Reservadamente, integrantes do partido admitem que o desafio será equilibrar o fortalecimento de uma candidatura ao governo sem provocar desgaste entre deputados, lideranças regionais e pré-candidatos que dependem diretamente da estrutura partidária para viabilizar suas próprias campanhas.

A relação entre projeto majoritário e sobrevivência proporcional virou, nos bastidores, uma das principais moedas de pressão dentro da legenda.

E o dinheiro político — traduzido em estrutura, tempo, influência e prioridade eleitoral — volta ao centro da disputa.

Impacto político e pressão sobre alianças

O episódio também reforça a percepção de que a corrida eleitoral de 2026 no Pará já começou nos bastidores, muito antes do período oficial de campanha.

Analistas e integrantes de diferentes grupos políticos reconhecem que a consolidação de alianças no campo conservador dependerá de acomodações delicadas envolvendo espaços eleitorais, composição de chapas e compromissos futuros.

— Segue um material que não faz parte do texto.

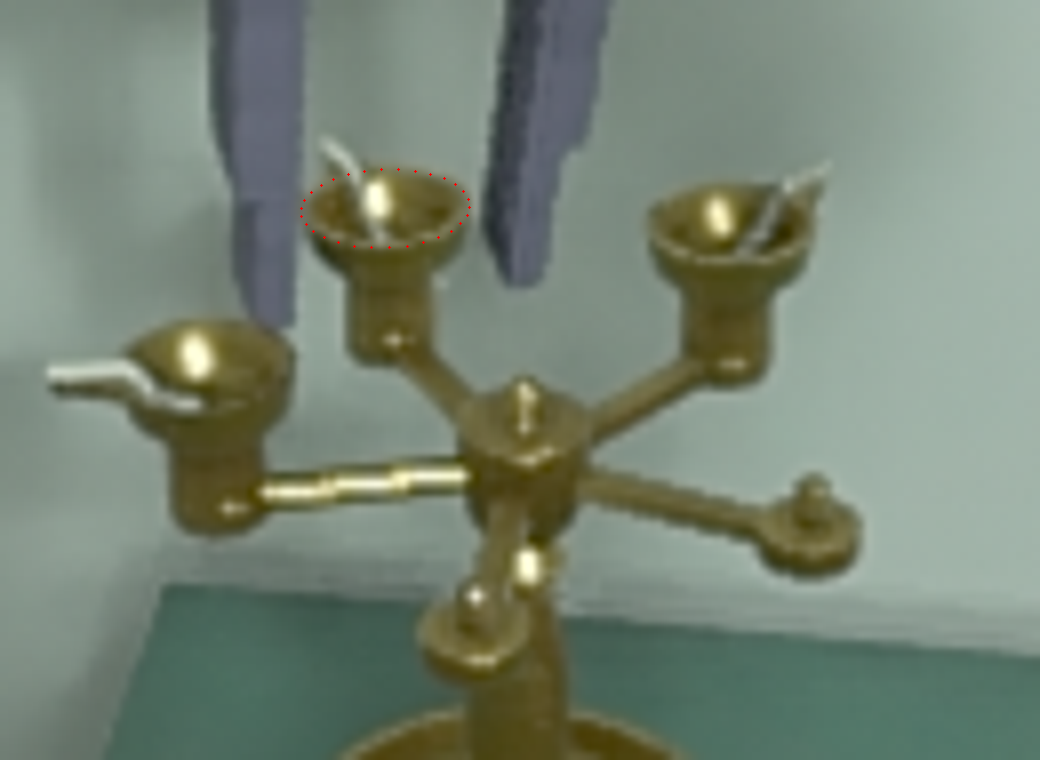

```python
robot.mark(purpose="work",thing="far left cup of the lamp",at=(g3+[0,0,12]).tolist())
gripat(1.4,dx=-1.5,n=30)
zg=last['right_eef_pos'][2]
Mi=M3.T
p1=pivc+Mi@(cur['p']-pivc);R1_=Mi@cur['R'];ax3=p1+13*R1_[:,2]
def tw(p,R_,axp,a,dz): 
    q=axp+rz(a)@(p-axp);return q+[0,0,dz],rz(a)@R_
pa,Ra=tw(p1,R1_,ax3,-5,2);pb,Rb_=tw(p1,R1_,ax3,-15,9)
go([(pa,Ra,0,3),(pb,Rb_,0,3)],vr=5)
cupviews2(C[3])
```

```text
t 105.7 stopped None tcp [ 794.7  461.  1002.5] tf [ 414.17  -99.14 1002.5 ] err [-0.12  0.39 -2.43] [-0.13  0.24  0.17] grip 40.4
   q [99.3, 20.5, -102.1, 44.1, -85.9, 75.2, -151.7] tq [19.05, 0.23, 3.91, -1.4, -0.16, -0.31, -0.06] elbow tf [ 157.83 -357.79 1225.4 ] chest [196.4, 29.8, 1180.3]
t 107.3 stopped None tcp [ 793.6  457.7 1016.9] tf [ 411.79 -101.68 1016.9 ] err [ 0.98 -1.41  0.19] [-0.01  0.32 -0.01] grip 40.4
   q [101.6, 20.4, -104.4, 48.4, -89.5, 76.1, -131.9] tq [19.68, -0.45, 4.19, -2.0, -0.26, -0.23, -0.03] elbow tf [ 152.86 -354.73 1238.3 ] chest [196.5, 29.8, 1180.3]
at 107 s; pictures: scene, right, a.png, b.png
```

Enquanto isso, o encontro do Podemos acabou produzindo exatamente o efeito contrário ao discurso oficial de unidade: revelou publicamente uma disputa interna que, até então, circulava apenas nos corredores políticos.

O outro lado

A reportagem não localizou manifestação pública dos citados até o fechamento desta matéria. O espaço permanece aberto para esclarecimentos.

Por fim

Na política, discursos de unidade costumam durar até o momento em que começam as negociações por espaço, poder e sobrevivência eleitoral. E no caso do Podemos no Pará, os bastidores parecem já ter deixado claro que a disputa interna começou antes mesmo da largada oficial para 2026.